Box Office: ‘Shang-Chi’ Tops $300M Worldwide
Shang-Chi and the Legend of the Ten Rings will earn another $20 million in weekend three as it speeds past A Quiet Place part II and Sonic the Hedgehog on Hollywood’s list of 2020/2021 global hits.
The bad news is that Destin Daniel Cretton’s Shang-Chi and the Legend of the Ten Rings isn’t going to pass Black Widow domestically ($184 million) or worldwide ($370 million) fast enough to save my butt in the box office summer movie gamble with which I’m competing (no money, just honor and bragging rights). The good news is, aside from mourning at least some of its competition (do try to catch James Wan’s Malignant), pretty much everything else. On its third Friday of domestic theatrical release, Shang-Chi nabbed another $5.8 million (-40%) to bring its 15-day total up to $160.99 million domestic. That puts it just over the $160 million cume of Paramount’s A Quiet Place part II, making it the third-biggest domestic grosser of 2021.

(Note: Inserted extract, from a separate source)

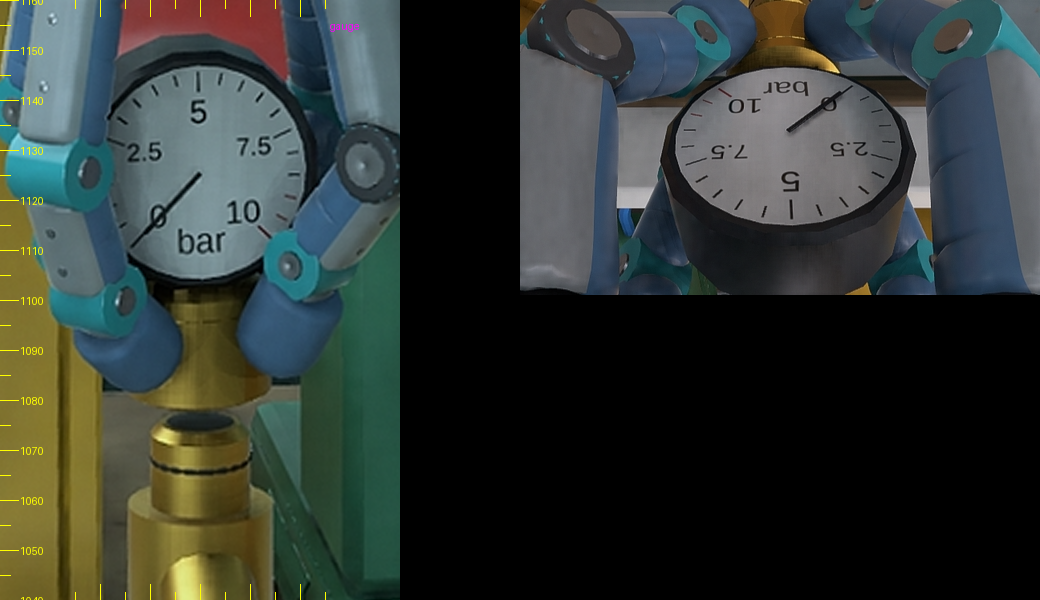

But it should earn around $20.5 million (-41%) in weekend three for a $175.7 million 17-day cume. That’ll put it just above F9 ($173 million) for the silver medal. With a hold like that, it’ll be past Black Widow by the end of next weekend and on its way to $200 million just in time to face off with Venom: Let There Be Carnage. Day 45 (which is when the theatrical window can theoretically end) will be on October 17, so we could see the film debut on Disney+, PVOD or related post-theatrical streams on Tuesday the 19th, after it’s already dueled Venom 2, No Time to Die and Halloween Kills and prepares to fend off Dune on October 22.
Yes, a big part of Shang-Chi’s success has been a lack of tentpole competition, with the late-season Disney releases (Free Guy, Jungle Cruise and Shang-Chi) running the tables. However, there’s no reason to assume it’ll drop dead at the first real challenge, nor will it vanish from theaters as soon as it becomes available elsewhere. I’ve long noted that most big movies, even the ones we consider leggy (think The Dark Knight or The Force Awakens), do over/under 95% of their business by the end of weekend six, so being available outside of theaters at the end of weekend seven may make as little of a difference for Shang-Chi as it did for A Quiet Place part II (94% by day 45 with nominal drops after).
The MCU movie could continue to play like a regular leggy theatrical release even with brutal competition starting on day 21 and a shortened theatrical window. If so, it may end with an over/under $220 million domestic cume. When it passes Bad Boys For Life ($204 million), it’ll be the biggest domestic grosser since Star Wars: The Rise of Skywalker ($515 million) in late 2019. Shang-Chi should be passing $300 million worldwide today. A continuing domestic/overseas split of 56/44 would give the film a $311 million global cume by this Sunday. That will put it behind only Tenet ($366 million), Black Widow ($370 million), Bad Boys for Life ($430 million) Godzilla Vs. Kong ($460 million) and F9 ($714 million) among 2020/2021 Hollywood releases.
Godzilla Vs. Kong and Fast & Furious 9 benefited from massive Chinese paydays ($188 million and $216 million, respectively), which Shang-Chi may not get. Even if it were to play in China, there’s no guarantee that it wouldn’t earn closer to Doctor Strange ($109 million) than Spider-Man: Far from Home ($199 million). It’s not like China is starving for big-budget tentpoles starring mostly Asian ensembles. While the MCU was more popular than ever (Captain Marvel nabbed $154 million in early-2019, eight months after Ant-Man and the Wasp earned $125 million) before Covid, big Hollywood movies partially made for (or partially made by) China had an over/under $150 million ceiling. Think, offhand, The Great Wall, The Meg and Kung Fu Panda 3.
Even if the film’s eventual under-$450 million global cume ends up low by post-Avengers MCU standards, it likely would have ended somewhere between Ant-Man ($519 million) and Ant-Man and the Wasp ($619 million) with an as-expected pre-Covid China run. I’d argue that it’s doing about as well, especially in North America, as it would have had it opened sans Covid (but with more competition) as intended in February of 2021. And even if it did take a hit from the pandemic, it’s a well-reviewed and well-received MCU origin story that solidifies the character as another successful brand for the Marvel machine, one useful both for a theoretical Shang-Chi 2 and valuable for Simu Liu’s “master of kung fu” to make crowd-pleasing appearances in other MCU movies.